Government Shutdowns: a Halloween Trick or Treat?

With all the cliff-hanging about the “government shutdown,” many Americans undoubtedly believe that the government is not functioning. The failure of the Republicans to agree on the leader of the closely split House of Representatives only adds to this perception, especially when the media focuses almost solely on the “fight” for consensus. But as anyone knows who has ever visited Congress for even a day, the House Chamber is almost always empty. That’s because the vast majority of Congressional work is not done there. Legislators and their staffs spend most of their time meeting with constituents, lobbyists, issue experts and funders in offices on the Hill, in their state headquarters and around the country. Most of that work continues; in fact, government shutdowns are only partial. Only a small proportion of “non-essential” workers are “furloughed” – their access keys are taken and their pay halted temporarily.  In addition, a 2019 law assures that they will be reimbursed – maybe with interest – for any lost pay due to any so-called government shutdown. Banks and debtors are quite assured these government borrowers will have the money. And because so many government workers are still working remotely two to three days a week at least, the visual impact of a “shut-down” can be minimal.  

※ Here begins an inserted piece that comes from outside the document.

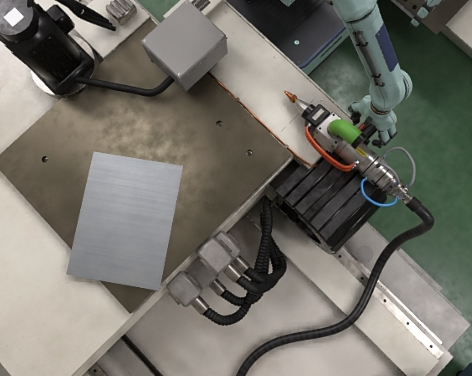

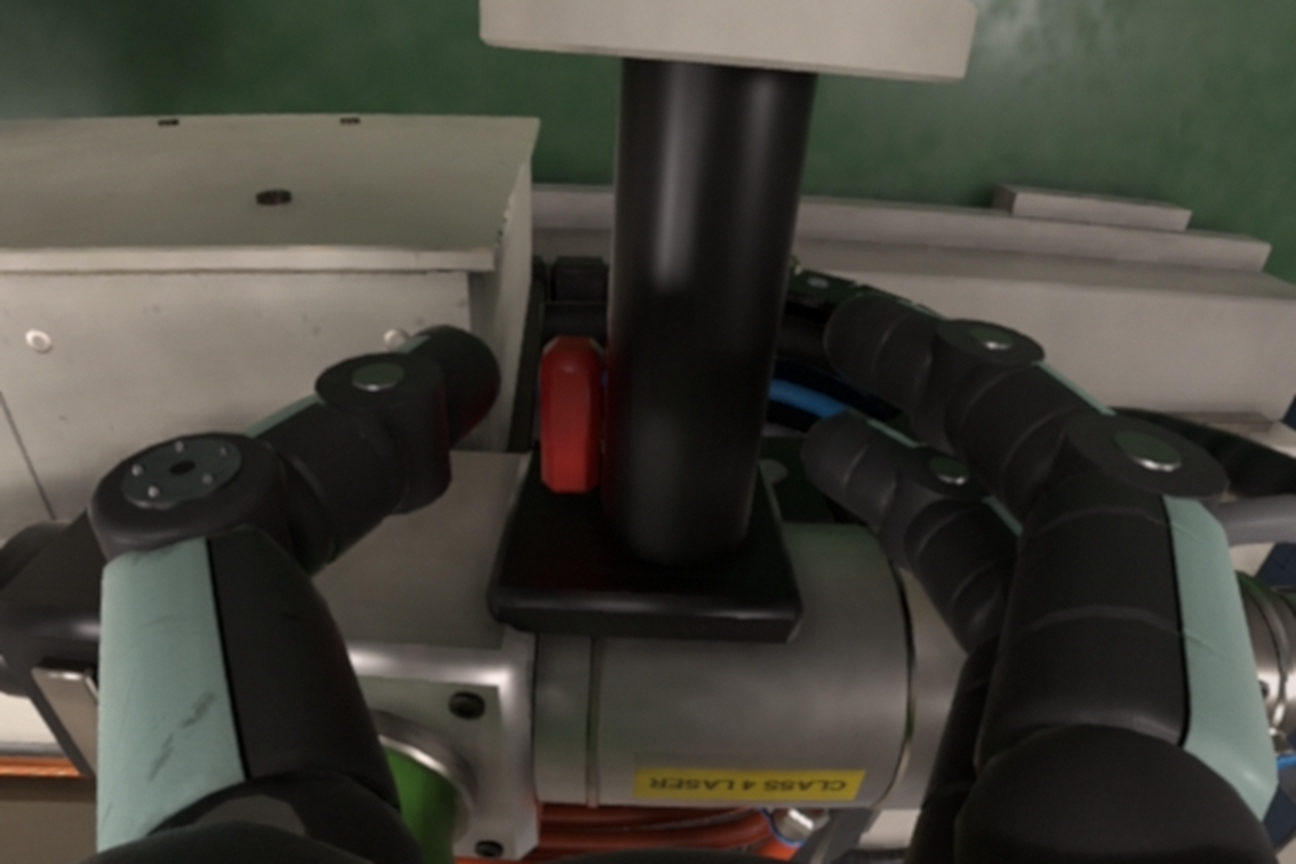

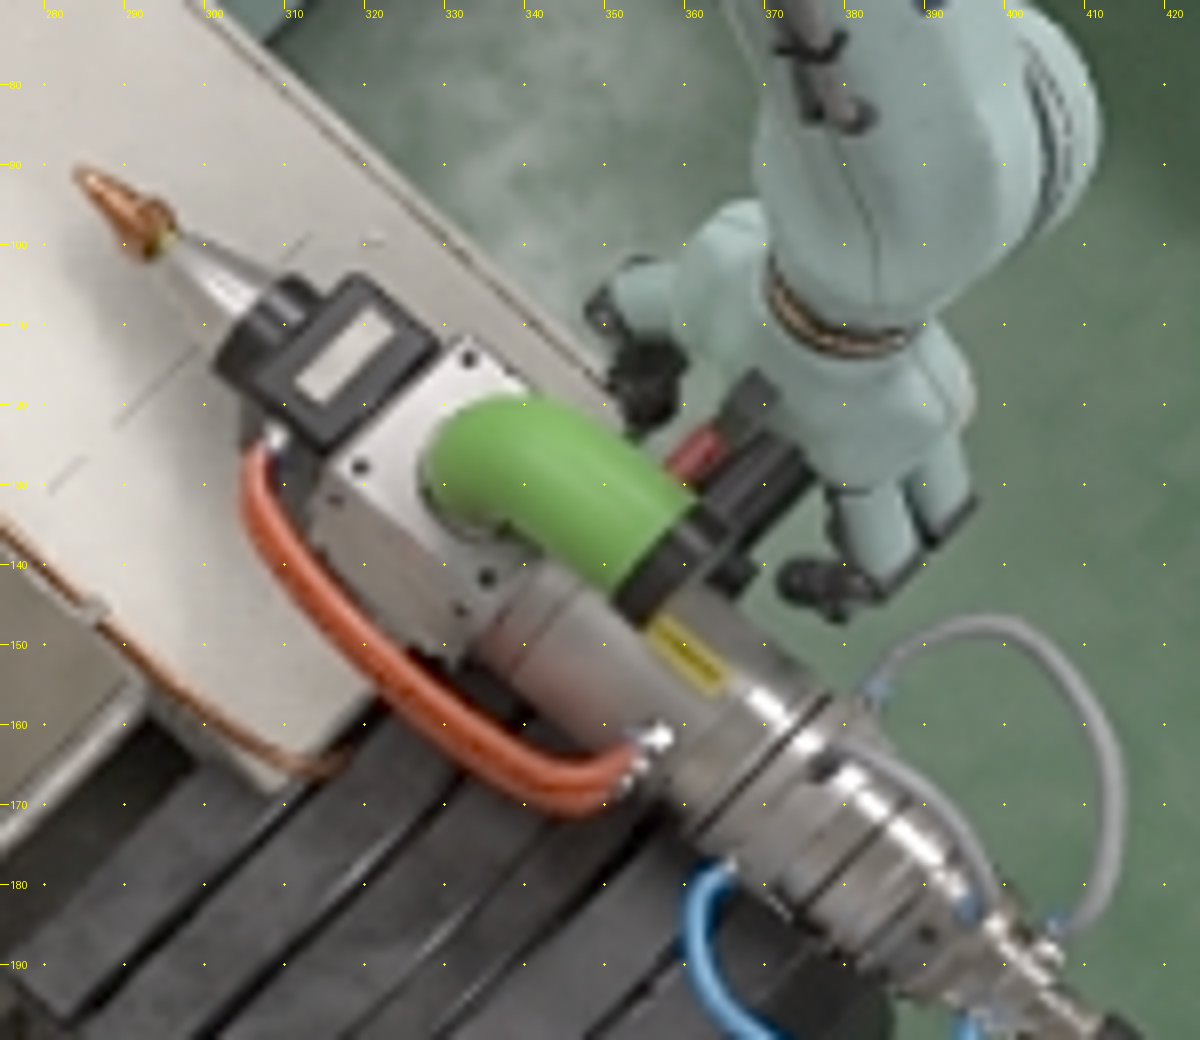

Meanwhile, the work of legislation – the meetings, the handshakes, the writing of the bills, often not in the Capitol and often by lobbyists – goes on, knowing hearings will eventually be held, mark-ups of bills will take place and be approved, and legislation – the formal work of the legislative department – will move forward. Leaders in Executive agencies - like the Department of Education - will watch their backs even more during a proposed shutdown, to make sure their budgets are not whittled down to give another agency funds to pay for the latest presidential executive order (such as student loan forgiveness -- where it is unconstitutional for the President to create new money for any discretionary actions he orders and must take it from the allotted budget). Most cabinet secretaries do not come under the purview of a government shutdown.